The matching of the cue with the prime does have an influence on visual search behavior (as was demonstrated in Experiment 4), as would have been predicted by a modified version of the attentional set hypothesis. However, action does indeed have a unique contribution, as demonstrated by the comparison of the Experiment 1 go condition (in which the prime matched the cue) with the Experiment 4 no-go condition (in which the prime matched the cue as well). This claim is also bolstered by the finding that at the longer ISI in Experiment 4, there were validity differences for the go condition but not for the no-go condition. Finally, in Experiment 5, we provided evidence that action while a prime is presented can have an influence on visual search behavior even when the reason for acting (the matching of the cue with the digit) is only temporally and spatially connected.

The results from the present study suggest that action can have a strong influence on the deployment of what is selected in a visual scene after the action behavior has already taken place. As was discussed in the introduction, many studies have investigated the role of how preparing an action can influence what is selected in a visual scene (e.g., Craighero et al., 1998). We suggest that another important aspect in the relationship is how attention is deployed after an action has already occurred. When considering this relationship however, it is important to consider a number of different variables, including (a) why an object is being responded to (e.g., because an object has or does not have a particular feature), (b) whether or not a response is made, and (c) the time frame between viewing an object and when the same object or a feature of the object is repeated. Future research may wish to examine these different variables to provide tighter constraints on when these different variables have an influence on visual search behavior.

Throughout the present article, we have suggested that the strength of the trace of the prime is being manipulated on the basis of several different factors. Important to the present study, we hypothesize that this trace is strengthened when an object is acted on, biasing the selection process in subsequent visual scenes. We suggest that the trace modifies the attentional weight of specific features in subsequent visual scenes. When the visual search array is presented, the top-down goal of searching for the target line competes with the trace of the prime as well as with bottom-up influences; however, we did not examine bottom-up influences in the present study. Following an action toward an object (given the conditions specified previously, such as time interval), the trace of the prime biases attention toward the same object (or feature, as demonstrated in Experiment 3) in the visual array and wins the competition for selection regardless of whether it is the object that is important for current task goals (e.g., a visual search task).

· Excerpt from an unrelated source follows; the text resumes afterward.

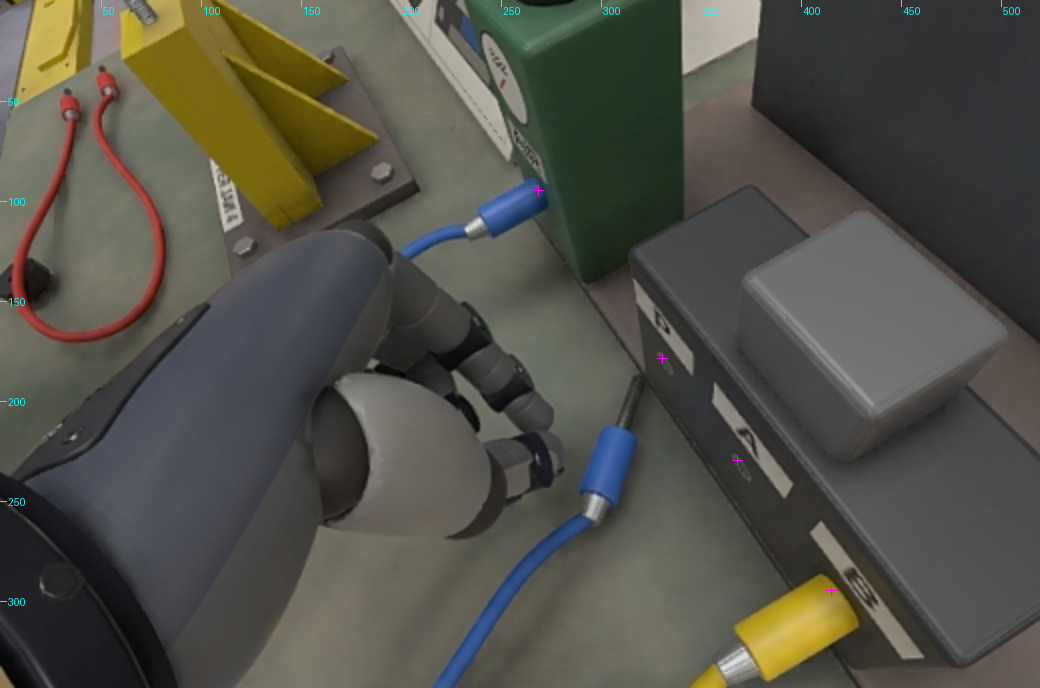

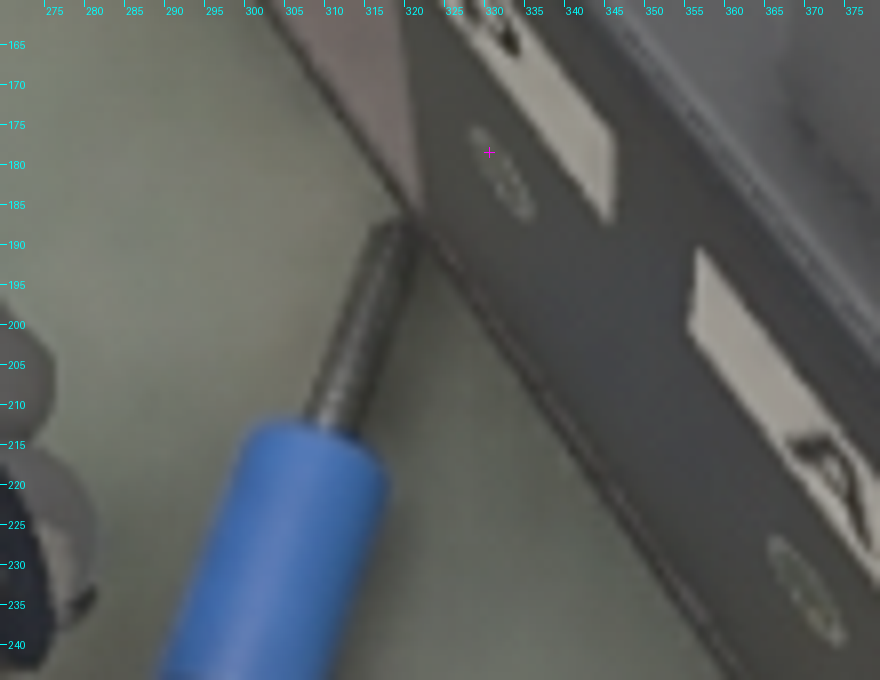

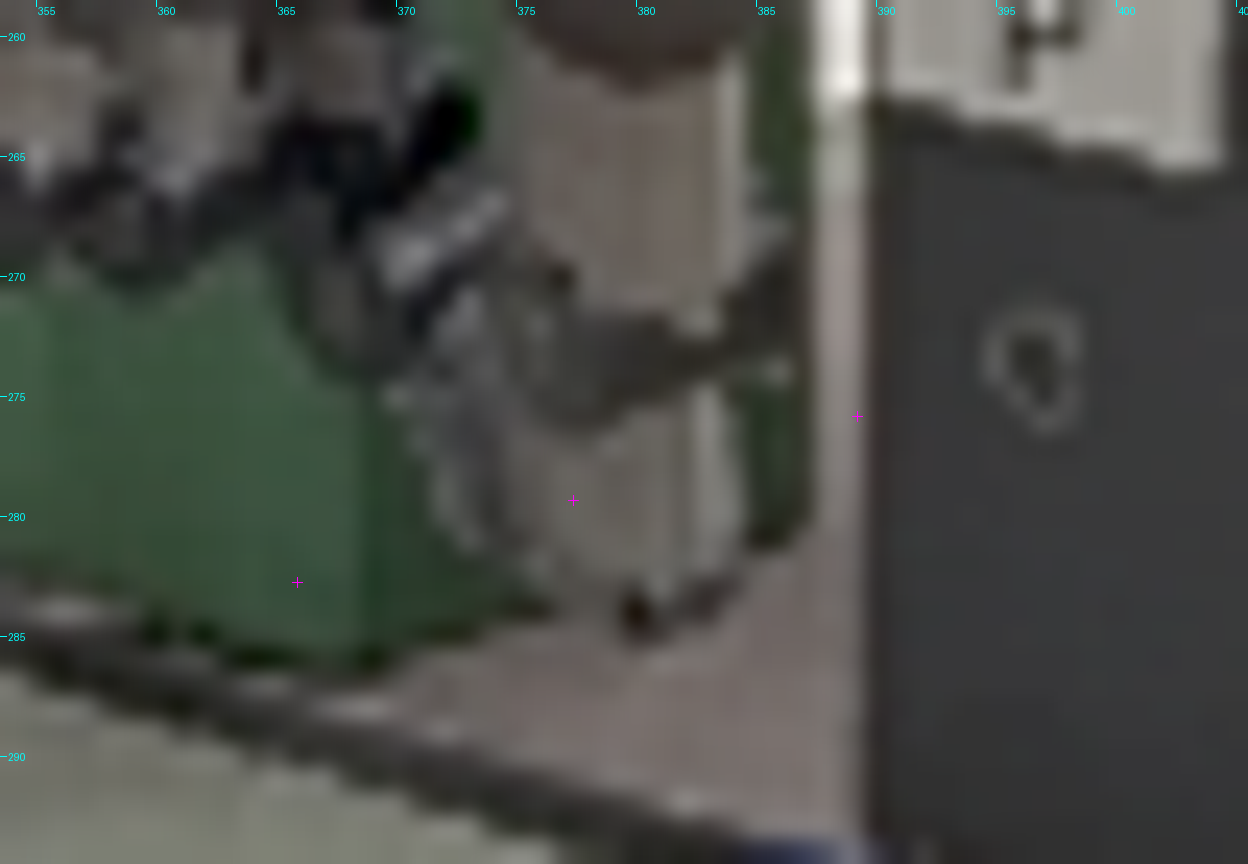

Neuropsychological research has demonstrated the importance of action in cognitive processing. The dorsal stream of the visual pathways is known to perform the sensorimotor transformations required for visually guided actions, such as grasping a specific object (Jeannerod, Arbib, Rizzolatti, & Sakata, 1995; Goodale & Milner, 1992; Rizzolatti, Riggio, & Sheliga, 1994). Each region within the posterior parietal cortex projects to separate regions within the premotor areas of the frontal lobes, where movements are programmed. We assume that just as similar cortical structures are involved in planned motor movements and attention (e.g., Gherri & Eimer, 2009), similar cortical structures are involved in the execution of a response toward an object (or feature) and subsequent influence on attention, even for simple motoric responses.

In sum, the results of the present study demonstrate that a simple action performed on an object or feature can modify a subsequent visual search task. The direct link between the trace of an object and the action performed on the object provides a source of reconfiguration as we dynamically interact with the environment.